The Queen II excursion boat is shown in this publicity photo from Explore Okoboji.
The Queen II excursion boat is shown in this publicity photo from Explore Okoboji.

A proposal to build a new $20 million county department courthouse in Dixon County, Nebraska, has been strongly defeated by voters.

Tuesday was the day for primary election voting in Nebraska, and it also marked the end of three weeks of mail voting for the Dixon County Courthouse measure. Only 41.5 percent of voters supported the bond issue measure, so it went down to defeat.

The current courthouse is comprised of two aging buildings that date to 1883 and 1940, which county officials said are not ideal.

There also was a primary election to reduce the field from three to two candidates for the Nebraska Legislature District 17 seat held by the departing State Senator Joni Albrecht. The two candidates who advanced to the November general election are Mike Albrecht, the husband of Joni Albrecht and who got 40 percent of the vote, and also Glen Meyer, who had 32 percent.

Additionally in a statewide primary race in Nebraska, current U.S. Senator Pete Ricketts won a special Republican primary to advance to November. That special primary made for a rare event, as the two usually separately staggered U.S. Senate seats in the state will be on the ballot in the same year.
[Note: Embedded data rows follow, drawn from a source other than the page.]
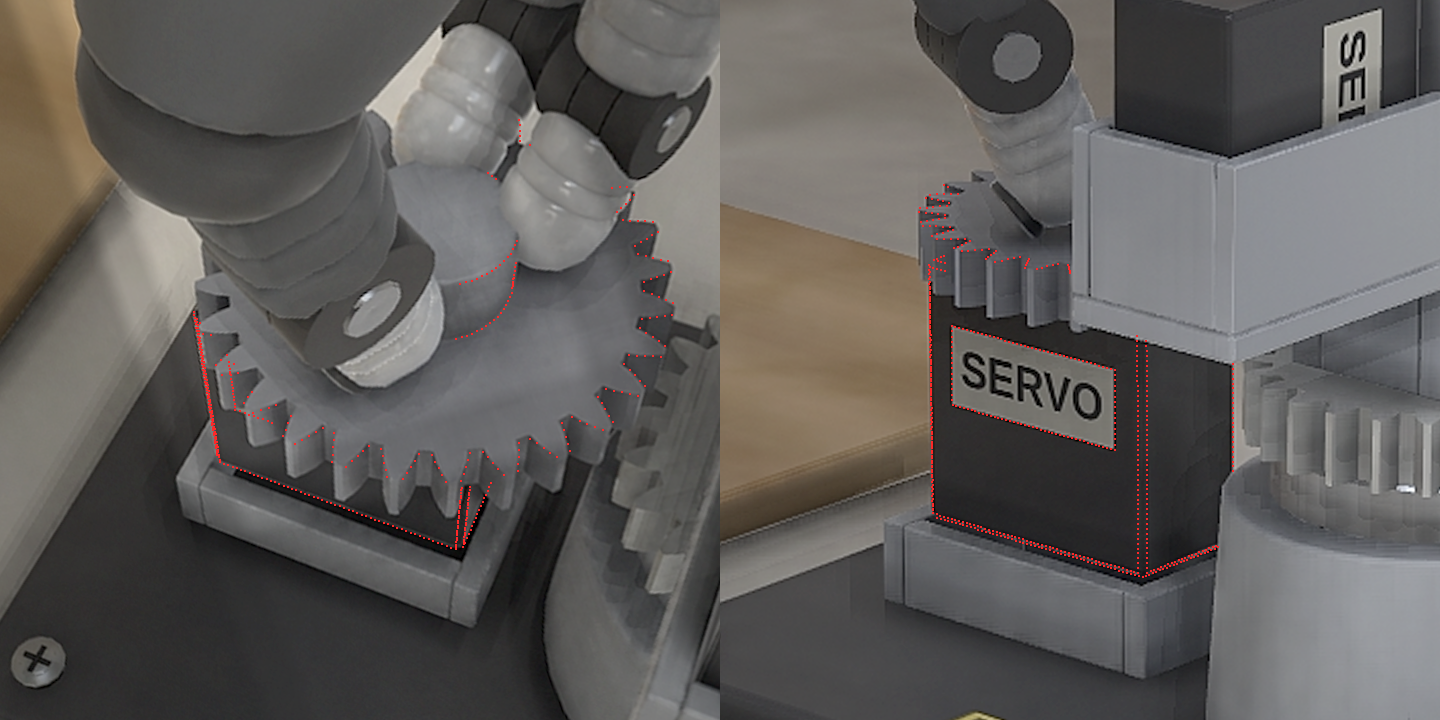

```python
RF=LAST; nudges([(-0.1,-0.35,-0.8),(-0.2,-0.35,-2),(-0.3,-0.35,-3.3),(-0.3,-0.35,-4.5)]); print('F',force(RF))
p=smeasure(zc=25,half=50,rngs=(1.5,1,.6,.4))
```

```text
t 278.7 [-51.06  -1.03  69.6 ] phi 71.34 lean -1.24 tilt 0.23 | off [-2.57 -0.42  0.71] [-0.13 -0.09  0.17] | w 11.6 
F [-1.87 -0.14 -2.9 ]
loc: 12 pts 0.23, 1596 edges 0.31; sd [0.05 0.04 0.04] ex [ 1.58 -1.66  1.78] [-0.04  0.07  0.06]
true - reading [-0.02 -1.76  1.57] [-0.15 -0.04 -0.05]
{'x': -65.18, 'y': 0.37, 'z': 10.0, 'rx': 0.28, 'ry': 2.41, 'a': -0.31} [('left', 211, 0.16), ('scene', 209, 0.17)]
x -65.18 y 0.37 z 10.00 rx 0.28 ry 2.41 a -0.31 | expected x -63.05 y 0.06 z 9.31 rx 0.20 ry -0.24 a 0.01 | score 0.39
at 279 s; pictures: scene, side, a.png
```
That was because Ricketts was appointed to the Senate seat after Ben Sasse resigned. The other U.S. Senator in Nebraska, Deb Fischer, also emerged from a second, more traditional, Republican primary election Tuesday, so in November, voters could conceivably return both Ricketts and Fischer to the Senate.

The primary elections in Iowa and South Dakota will take place on June 4.
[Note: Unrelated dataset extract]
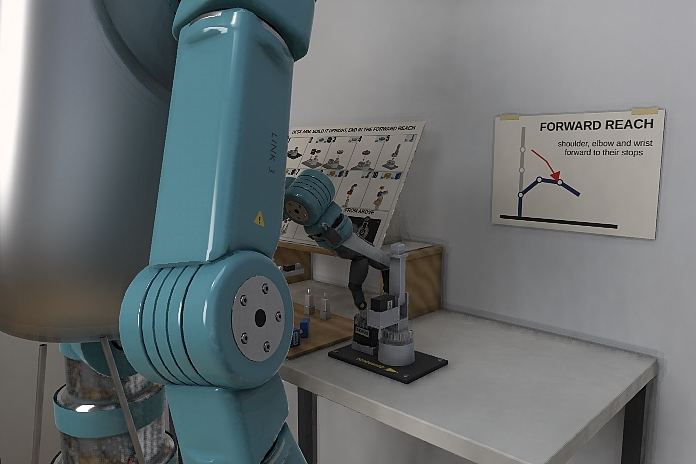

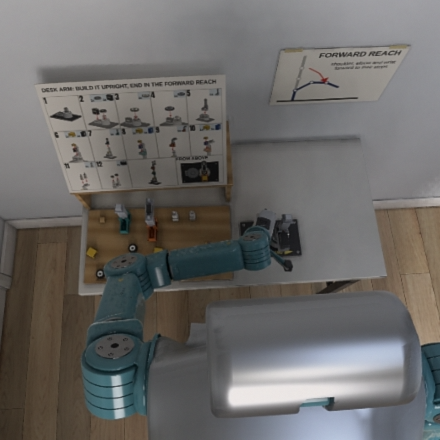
On Wednesday, Iowa Governor Kim Reynolds signed into law a new measure that means Iowans seeking treatment for mental health and substance use disorders will now get that care from one of seven regions.
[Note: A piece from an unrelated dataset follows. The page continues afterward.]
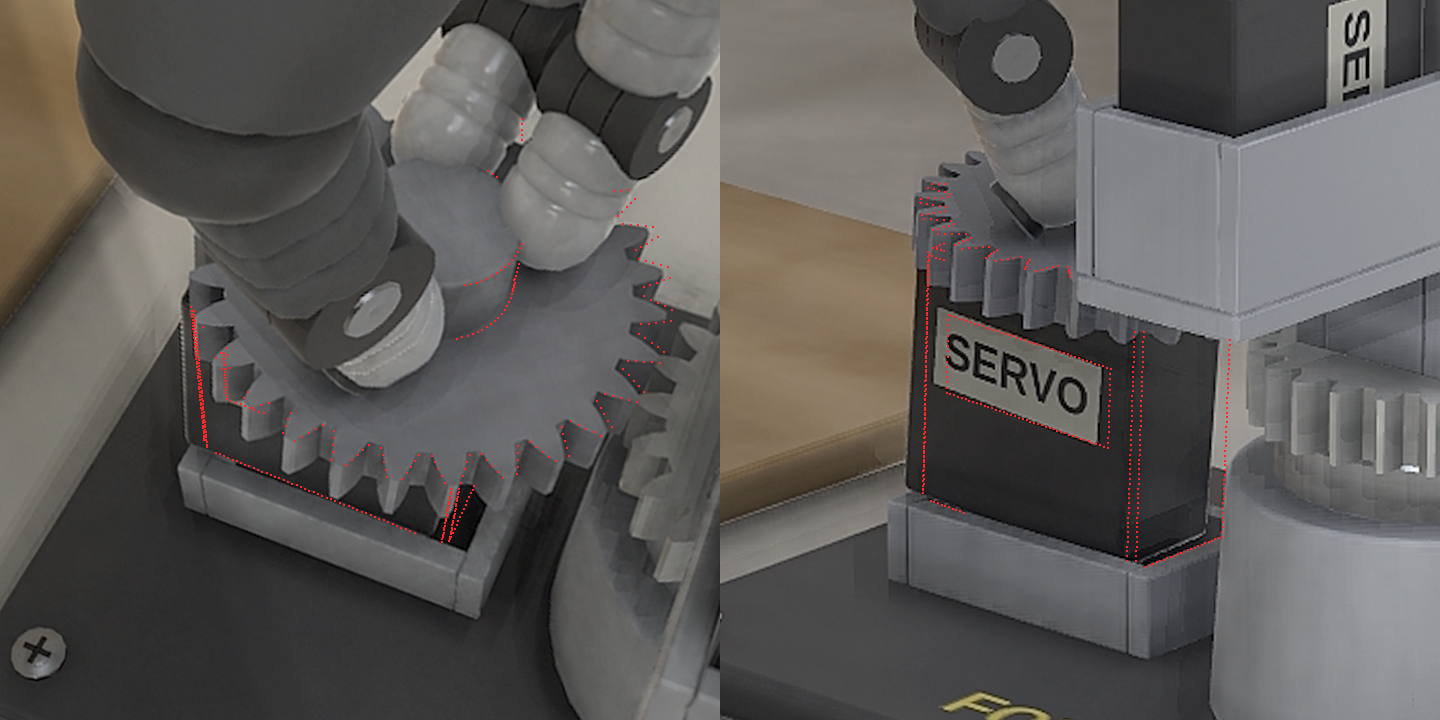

The measure reduces the state’s current 13 mental health and disability service regions and 19 integrated provider networks that oversee substance use disorder.

Reynolds said navigating services has been too difficult for patients and providers alike.

The bill also pulls disability services out of the mental health regional system and puts it under Department of Health and Human Services Aging and Disability Services division.

In other news, the placement of wind turbines in Dickinson County in Northwest Iowa continues to be a much-debated issue, and on Tuesday the Dickinson County Board of Supervisors tightened requirements on where they could be placed.

The county supervisors approved that action, as they followed a recommendation from the county’s Planning and Zoning Commission, Explore Okoboji News reported.

People who supported new restrictions on where wind turbines could be placed cited concerns of noise, shadow flicker, and lessened property values. Those who opposed the measure said people should not have their rights as landowners curtailed.

The topic has been roundly debated in many Dickinson County meetings for the past year.

In other news in the Okoboji area, as the summer vacation season nears, a modernizing makeover of the popular Queen II large excursion boat has been completed.

The Queen II was placed back in the water of West Lake Okoboji near Arnolds Park Amusement Park on Monday, after the work. Public cruises on the boat will begin on May 25, and the amusement park will open on May 18.

The Queen II is more than 40 years old, and the work included such things as new engines, propellers, and other pieces to make it operate better.

Additionally, there is an update related to the April 26 severe storms that rocked western and central Iowa.

Eight counties have received Federal Disaster status after the damaging storms, which means FEMA and the U.S. Small Business Administration can help impacted people and businesses.

Among the eight counties are Harrison in Siouxland, plus Pottawattamie County, where a tornado severely damaged the small town of Minden.